Quale insegnamento padre Pio potrebbe offrire alle nuove generazioni?

«In primo luogo, il rispetto delle regole. Padre Pio è stato indagato, punito e perfino recluso da quella Chiesa che lui considerava madre. Eppure ha sempre accettato tutto, ha accolto ogni cosa, anche quando quella madre sembrava così severa e ingiusta nei suoi riguardi. L’altro insegnamento decisivo è l’umanità: padre Pio ha costruito un ospedale che si chiama “Casa sollievo della sofferenza” perché si rivolgeva agli ultimi, a chi versava nel dolore. Era un uomo che confessava anche 200 persone al giorno, pur sapendo che sarebbe arrivato stremato la sera. La mia impressione è che invece oggi si sia perso questo sguardo verso l’umanità dell’altro. Nessuno si sporca più le mani: ci limitiamo a dare un’opinione, a essere pro o contro sui social. Per esempio, è facile dire che le barche che partono dalla Libia non possono arrivare in Italia, mentre lo è meno calarsi nei panni di chi ci sta sopra: stiamo pur sempre parlando di persone, di donne e bambini. Non dovremmo dimenticarlo».
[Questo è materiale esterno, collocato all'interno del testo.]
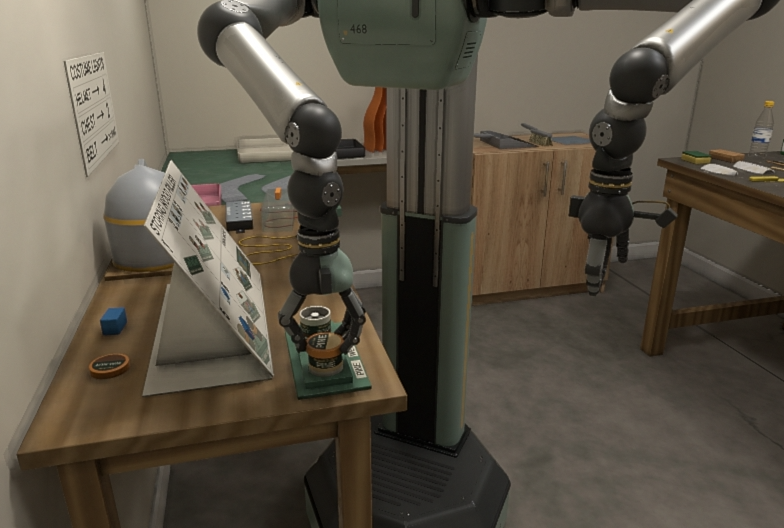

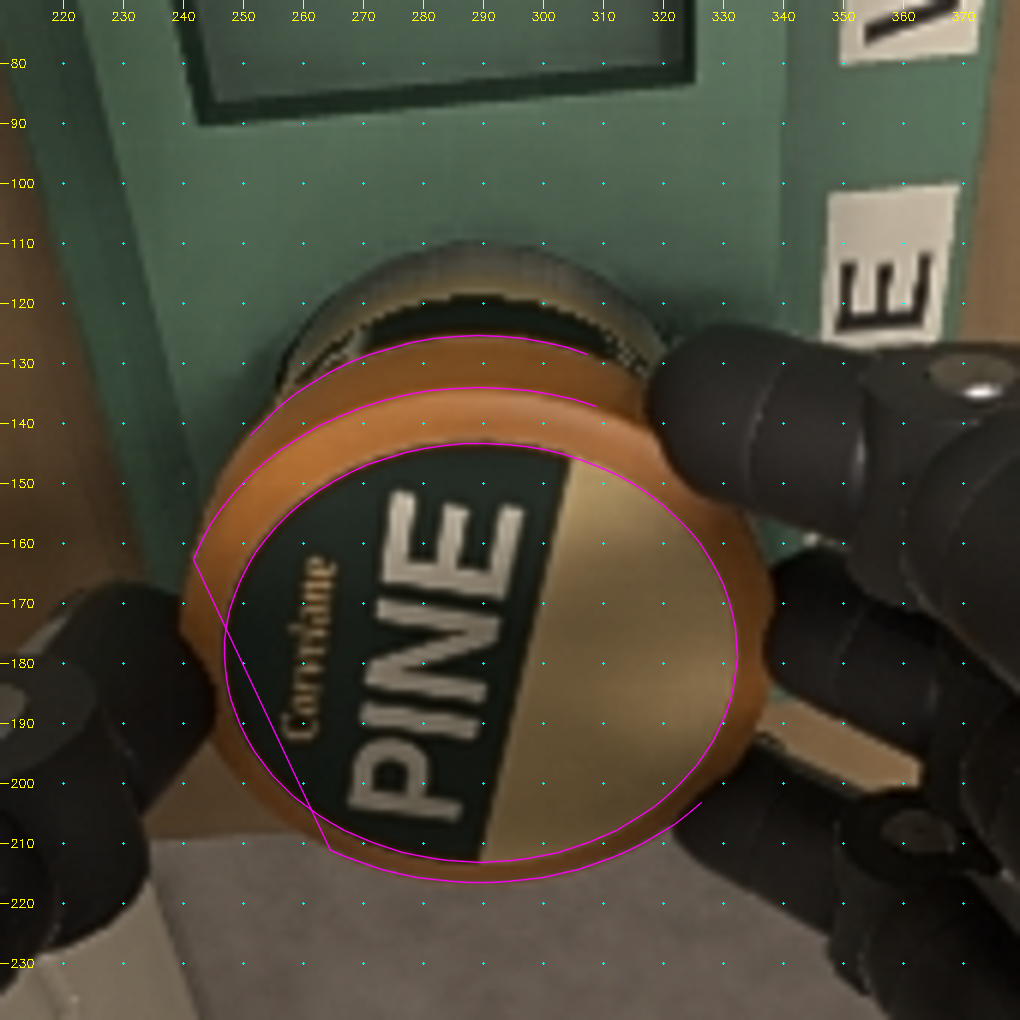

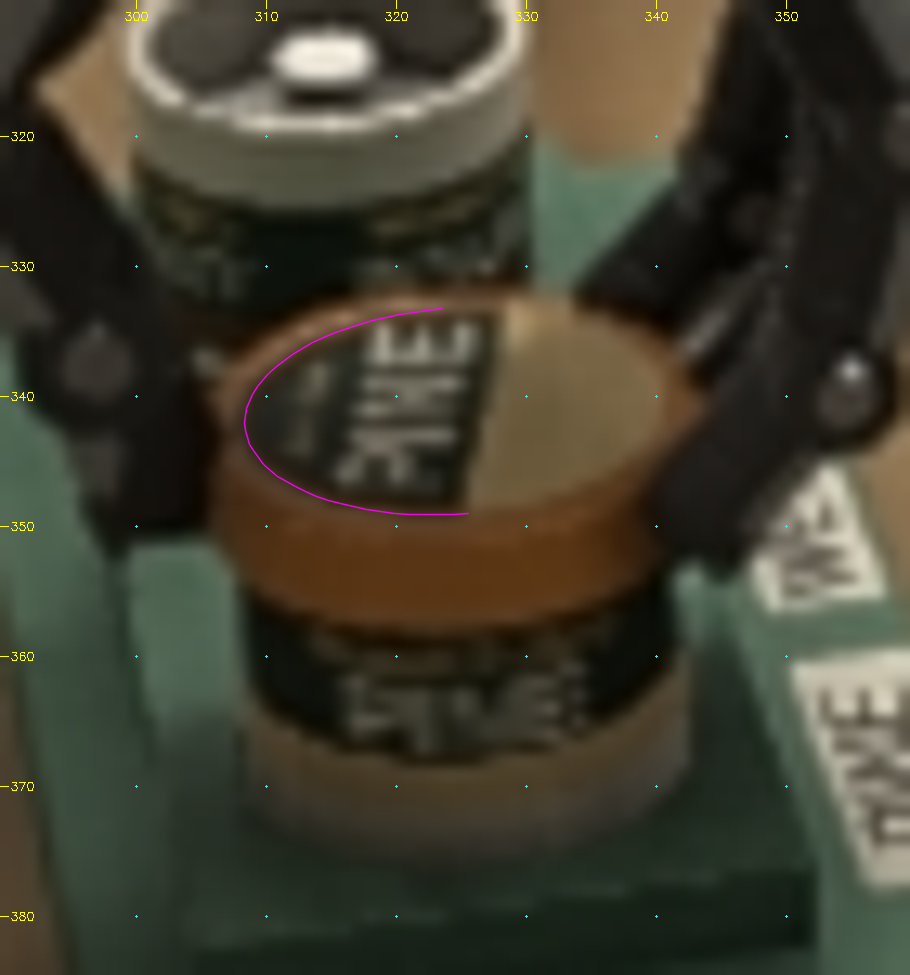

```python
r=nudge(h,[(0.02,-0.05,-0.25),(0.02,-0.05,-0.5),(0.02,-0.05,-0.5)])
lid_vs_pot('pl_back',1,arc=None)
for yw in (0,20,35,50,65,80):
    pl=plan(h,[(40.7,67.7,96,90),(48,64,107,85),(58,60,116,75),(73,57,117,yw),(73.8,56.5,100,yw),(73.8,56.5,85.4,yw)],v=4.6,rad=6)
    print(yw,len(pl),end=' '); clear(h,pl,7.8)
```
Qual è il suo rapporto con la fede?

«Sono credente ma, lo ammetto, pecco di poca costanza nell’andare in chiesa, anche per via del mio lavoro. Se c’è però un aspetto che mi affascina ancora oggi della fede, e che ritrovo in figure come Gesù, padre Pio o san Francesco, è questo accogliere le persone nonostante tutto. Saperle amare e perdonare, pur vedendo la loro miseria umana. Per questo motivo, anche se oggi se ne sentono di tutti i colori sulla Chiesa, questi personaggi restano un faro per me: in fondo la tentazione più grande è proprio quella di avere misericordia quando si va in chiesa e diventare razzisti appena si mette il piede fuori dalla porta. Nel mio piccolo cerco di fare la differenza: mi piace immaginarmi come un piccolo soldatino che promuove un messaggio di condivisione e accoglienza».

Era già devoto a padre Pio?

«Nella mia famiglia molti lo sono, a cominciare da mia madre. Da quando però ho accettato di lavorare al musical, sento padre Pio molto presente nella mia vita, quasi come un angelo custode. Preferisco non scendere nel dettaglio, perché si tratta di aspetti privati, però mi sono spesso affidato a lui nei momenti di difficoltà. Inoltre mi è stato vicino quando io e la mia compagna siamo stati coinvolti in un brutto incidente stradale: lei era all’ottavo mese di gravidanza ed eravamo terrorizzati, bloccati nell’abitacolo accartocciato della macchina. In quel momento, non so come, mi sono ritrovato accanto il santino di padre Pio, che ero sicuro di aver riposto dentro al portafoglio. In quel momento, vedendolo, ho pensato: “Andrà tutto bene”».

Così è stato?

«Esatto. Il bambino è nato, sano come un pesce. L’abbiamo chiamato Blu Francesco Pio: ci piaceva il nome Blu, ma desideravamo anche che nostro figlio facesse propria quell’idea di umanità e di accoglienza di cui le parlavamo prima. Da qui, il nome Pio. Francesco invece è un omaggio a san Francesco d’Assisi e al nostro Papa, che sa parlare alla gente».